Я объясняю и Союзу и Комитету одновременно, что Александр Александрович Корнетов – автор "Буйволовых рогов", напечатанных в "Последних Новостях", и хотя Корнетова там нигде не подписано, но это все равно: я, Семен Петрович Полетаев, изобретатель чудеснейшего аппарата, с помощью которого у человека делаются два уха вместо одного и изощряется слух до восприятия самых неуловимых и отдаленных звуков, и все постоянные воскресные посетители Корнетова – небезызвестный африканский доктор, экономист Птицин, бывший издатель Пытко-Пытковский, критик Петушков, Балдахал и многие другие, единогласно удостоверяем авторство Корнетова. Кроме того, у Корнетова есть еще написанное – "цикл", но на издание отдельной книги нет никакой надежды, любителя не находится, а профессиональные издательства не могут, потому что только книга, затрагивающая щекотливые мелочи, может быть в эмиграции самоокупаема, всякий же прочий художественный материал обречен на мышепитание. И тут для авторитетности я сослался на Лескова и Тургенева:
"Лесков сказал бы: мыше-пищепитание, а Тургенев: мышехлебопитание".
Прошение не осталось без последствий.
О получении денег извещал меня Корнетов. Но странно, упомянув о значении Союза и Комитета для поддержания начинающих писателей, добавил: "не говоря уже о пользе в геморроидальном отношении". И эта приписка не сразу далась мне. Впоследствии выяснилось, что не один я, а и многие из общих знакомых получили в то время и самые разнообразные письма, но все с таким оборотом, как будто ни с чем не вяжущимся; и были такие, что обиделись. Я скажу вам: это из II-й части "Мертвых душ", рефрен Чичикова "еду я…"; Корнетову очень понравилось: "не говоря уже о пользе в геморроидальном отношении, видеть свет и коловращение людей есть уже само по себе, так сказать, живая книга и вторая природа".

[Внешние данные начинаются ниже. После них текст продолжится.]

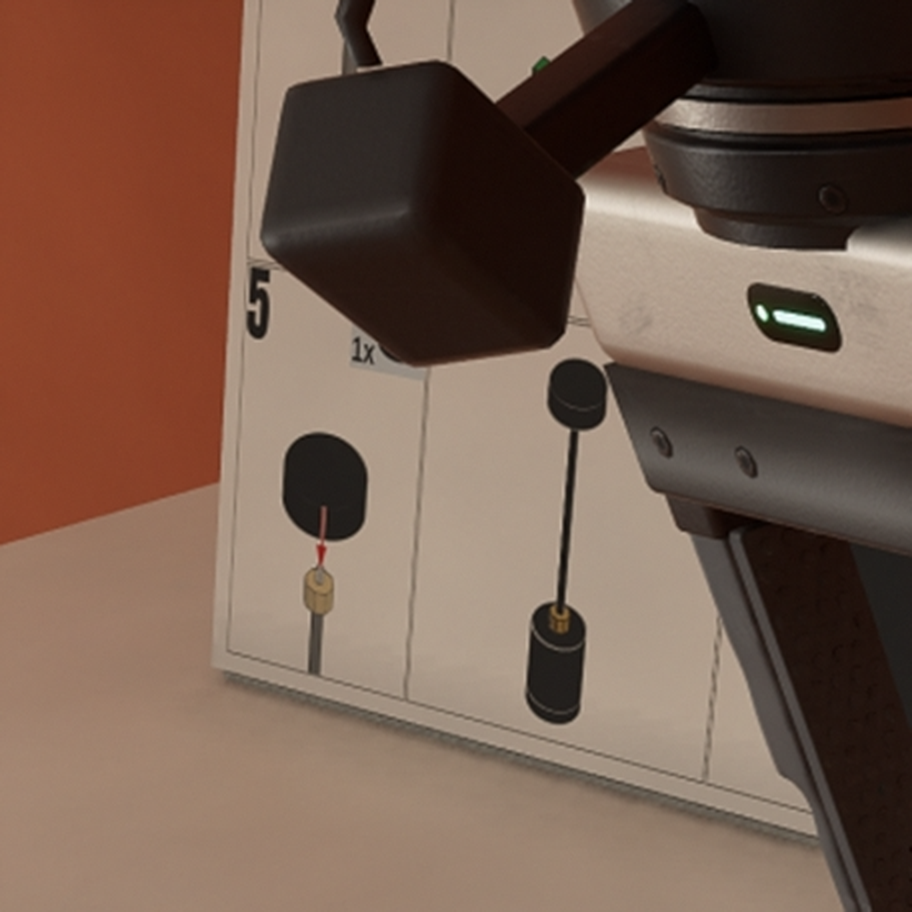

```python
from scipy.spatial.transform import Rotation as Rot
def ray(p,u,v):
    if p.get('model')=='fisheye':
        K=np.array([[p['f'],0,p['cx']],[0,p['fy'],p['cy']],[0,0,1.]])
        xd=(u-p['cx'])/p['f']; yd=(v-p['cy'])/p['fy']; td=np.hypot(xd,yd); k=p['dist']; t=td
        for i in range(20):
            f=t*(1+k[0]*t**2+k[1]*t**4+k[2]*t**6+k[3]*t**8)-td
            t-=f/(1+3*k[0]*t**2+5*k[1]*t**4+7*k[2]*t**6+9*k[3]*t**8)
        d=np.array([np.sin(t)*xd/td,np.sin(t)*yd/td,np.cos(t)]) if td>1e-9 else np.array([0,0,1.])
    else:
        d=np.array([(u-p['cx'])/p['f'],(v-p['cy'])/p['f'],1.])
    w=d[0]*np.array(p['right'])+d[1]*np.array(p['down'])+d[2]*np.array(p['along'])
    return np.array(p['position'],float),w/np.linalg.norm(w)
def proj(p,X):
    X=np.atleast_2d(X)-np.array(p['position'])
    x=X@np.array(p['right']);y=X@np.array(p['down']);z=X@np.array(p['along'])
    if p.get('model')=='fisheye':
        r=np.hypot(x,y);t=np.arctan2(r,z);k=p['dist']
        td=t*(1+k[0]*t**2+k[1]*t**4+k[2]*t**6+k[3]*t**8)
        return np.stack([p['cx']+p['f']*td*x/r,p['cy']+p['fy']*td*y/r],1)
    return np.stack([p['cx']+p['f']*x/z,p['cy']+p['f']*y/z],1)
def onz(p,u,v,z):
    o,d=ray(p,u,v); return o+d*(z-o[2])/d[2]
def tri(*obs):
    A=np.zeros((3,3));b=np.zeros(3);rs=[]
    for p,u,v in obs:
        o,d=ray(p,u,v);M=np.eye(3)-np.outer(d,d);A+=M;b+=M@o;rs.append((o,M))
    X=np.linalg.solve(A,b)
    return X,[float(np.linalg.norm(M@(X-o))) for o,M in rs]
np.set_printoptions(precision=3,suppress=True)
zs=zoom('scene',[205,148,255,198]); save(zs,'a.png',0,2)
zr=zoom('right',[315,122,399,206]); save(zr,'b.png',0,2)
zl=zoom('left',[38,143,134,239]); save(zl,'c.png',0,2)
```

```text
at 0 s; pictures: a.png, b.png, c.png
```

Мой "ваканс" еще не кончился, на поездку в От-Савуа я просадил все мои деньги. И совесть меня мучила. А по приписке, тогда мне еще не ясной, я заключил, что мое выветривание не имело никакой силы, и теперь надо использовать комитетские деньги на наш "ваканс".
Но куда ехать? Куда ездят французы? Ведь нет человека, который бы летом не уехал из Парижа. И не будут же французы тратить такие деньги – От-Савуа.
Я спросил нашу газетчицу: куда она собирается ехать.
– Ваканс?
– В Куси, – сказала она, – Куси-ле-Шато, хорошо кормят.
Справился в Лярусе; а это совсем близко – часа два от Парижа, около Суассона. И сейчас же к Корнетову: уговорю вместе ехать.
Жара стояла невыносимая. В газетах писали, что в ресторанах не хватает прохладительных вод, но что простой водой население обеспечено. В Париже пьют прямо из-под крана и даже русские, забывая годами вдалбливаемое до и в революцию: "не пейте сырой воды".